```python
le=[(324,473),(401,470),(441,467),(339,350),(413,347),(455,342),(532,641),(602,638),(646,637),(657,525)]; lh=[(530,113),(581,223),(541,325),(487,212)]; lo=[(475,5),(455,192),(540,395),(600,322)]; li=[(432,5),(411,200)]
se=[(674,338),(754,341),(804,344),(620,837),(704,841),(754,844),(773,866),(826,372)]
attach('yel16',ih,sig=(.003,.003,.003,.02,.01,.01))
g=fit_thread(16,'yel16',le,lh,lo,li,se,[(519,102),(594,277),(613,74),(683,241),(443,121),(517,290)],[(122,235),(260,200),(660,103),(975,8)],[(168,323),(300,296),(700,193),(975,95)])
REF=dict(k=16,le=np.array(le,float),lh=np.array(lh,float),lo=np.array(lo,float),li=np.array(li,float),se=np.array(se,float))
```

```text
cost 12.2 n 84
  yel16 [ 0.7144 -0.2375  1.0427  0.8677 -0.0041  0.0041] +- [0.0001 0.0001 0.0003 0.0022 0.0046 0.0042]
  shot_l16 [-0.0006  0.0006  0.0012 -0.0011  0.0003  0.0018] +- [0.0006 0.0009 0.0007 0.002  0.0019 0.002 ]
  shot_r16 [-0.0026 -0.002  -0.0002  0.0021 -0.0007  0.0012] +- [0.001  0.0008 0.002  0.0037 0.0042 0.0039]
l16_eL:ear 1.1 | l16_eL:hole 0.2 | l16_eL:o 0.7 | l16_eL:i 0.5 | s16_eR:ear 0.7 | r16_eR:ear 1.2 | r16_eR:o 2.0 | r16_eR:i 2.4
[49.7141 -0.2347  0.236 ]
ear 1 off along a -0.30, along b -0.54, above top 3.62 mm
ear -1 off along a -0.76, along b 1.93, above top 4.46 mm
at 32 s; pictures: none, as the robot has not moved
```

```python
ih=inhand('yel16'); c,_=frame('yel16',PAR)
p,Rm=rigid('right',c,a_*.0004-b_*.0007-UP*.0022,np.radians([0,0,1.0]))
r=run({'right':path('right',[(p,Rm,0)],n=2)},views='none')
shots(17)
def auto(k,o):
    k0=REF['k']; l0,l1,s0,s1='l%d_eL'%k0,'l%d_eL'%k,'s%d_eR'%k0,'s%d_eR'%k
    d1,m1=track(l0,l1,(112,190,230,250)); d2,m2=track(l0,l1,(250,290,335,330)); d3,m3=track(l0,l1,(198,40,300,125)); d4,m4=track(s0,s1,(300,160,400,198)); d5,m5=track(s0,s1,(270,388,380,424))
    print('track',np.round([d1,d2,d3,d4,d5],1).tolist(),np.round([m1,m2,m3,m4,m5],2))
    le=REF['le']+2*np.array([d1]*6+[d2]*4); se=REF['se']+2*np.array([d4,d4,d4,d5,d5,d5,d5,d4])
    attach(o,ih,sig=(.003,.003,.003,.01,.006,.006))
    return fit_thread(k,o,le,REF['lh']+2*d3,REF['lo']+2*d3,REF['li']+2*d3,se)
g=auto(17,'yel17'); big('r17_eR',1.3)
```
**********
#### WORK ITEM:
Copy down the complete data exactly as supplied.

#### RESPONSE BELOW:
```python
le=[(324,473),(401,470),(441,467),(339,350),(413,347),(455,342),(532,641),(602,638),(646,637),(657,525)]; lh=[(530,113),(581,223),(541,325),(487,212)]; lo=[(475,5),(455,192),(540,395),(600,322)]; li=[(432,5),(411,200)]
se=[(674,338),(754,341),(804,344),(620,837),(704,841),(754,844),(773,866),(826,372)]
attach('yel16',ih,sig=(.003,.003,.003,.02,.01,.01))
g=fit_thread(16,'yel16',le,lh,lo,li,se,[(519,102),(594,277),(613,74),(683,241),(443,121),(517,290)],[(122,235),(260,200),(660,103),(975,8)],[(168,323),(300,296),(700,193),(975,95)])
REF=dict(k=16,le=np.array(le,float),lh=np.array(lh,float),lo=np.array(lo,float),li=np.array(li,float),se=np.array(se,float))
```

```text
cost 12.2 n 84
  yel16 [ 0.7144 -0.2375  1.0427  0.8677 -0.0041  0.0041] +- [0.0001 0.0001 0.0003 0.0022 0.0046 0.0042]
  shot_l16 [-0.0006  0.0006  0.0012 -0.0011  0.0003  0.0018] +- [0.0006 0.0009 0.0007 0.002  0.0019 0.002 ]
  shot_r16 [-0.0026 -0.002  -0.0002  0.0021 -0.0007  0.0012] +- [0.001  0.0008 0.002  0.0037 0.0042 0.0039]
l16_eL:ear 1.1 | l16_eL:hole 0.2 | l16_eL:o 0.7 | l16_eL:i 0.5 | s16_eR:ear 0.7 | r16_eR:ear 1.2 | r16_eR:o 2.0 | r16_eR:i 2.4
[49.7141 -0.2347  0.236 ]
ear 1 off along a -0.30, along b -0.54, above top 3.62 mm
ear -1 off along a -0.76, along b 1.93, above top 4.46 mm
at 32 s; pictures: none, as the robot has not moved
```

```python
ih=inhand('yel16'); c,_=frame('yel16',PAR)
p,Rm=rigid('right',c,a_*.0004-b_*.0007-UP*.0022,np.radians([0,0,1.0]))
r=run({'right':path('right',[(p,Rm,0)],n=2)},views='none')
shots(17)
def auto(k,o):
    k0=REF['k']; l0,l1,s0,s1='l%d_eL'%k0,'l%d_eL'%k,'s%d_eR'%k0,'s%d_eR'%k
    d1,m1=track(l0,l1,(112,190,230,250)); d2,m2=track(l0,l1,(250,290,335,330)); d3,m3=track(l0,l1,(198,40,300,125)); d4,m4=track(s0,s1,(300,160,400,198)); d5,m5=track(s0,s1,(270,388,380,424))
    print('track',np.round([d1,d2,d3,d4,d5],1).tolist(),np.round([m1,m2,m3,m4,m5],2))
    le=REF['le']+2*np.array([d1]*6+[d2]*4); se=REF['se']+2*np.array([d4,d4,d4,d5,d5,d5,d5,d4])
    attach(o,ih,sig=(.003,.003,.003,.01,.006,.006))
    return fit_thread(k,o,le,REF['lh']+2*d3,REF['lo']+2*d3,REF['li']+2*d3,se)
g=auto(17,'yel17'); big('r17_eR',1.3)
```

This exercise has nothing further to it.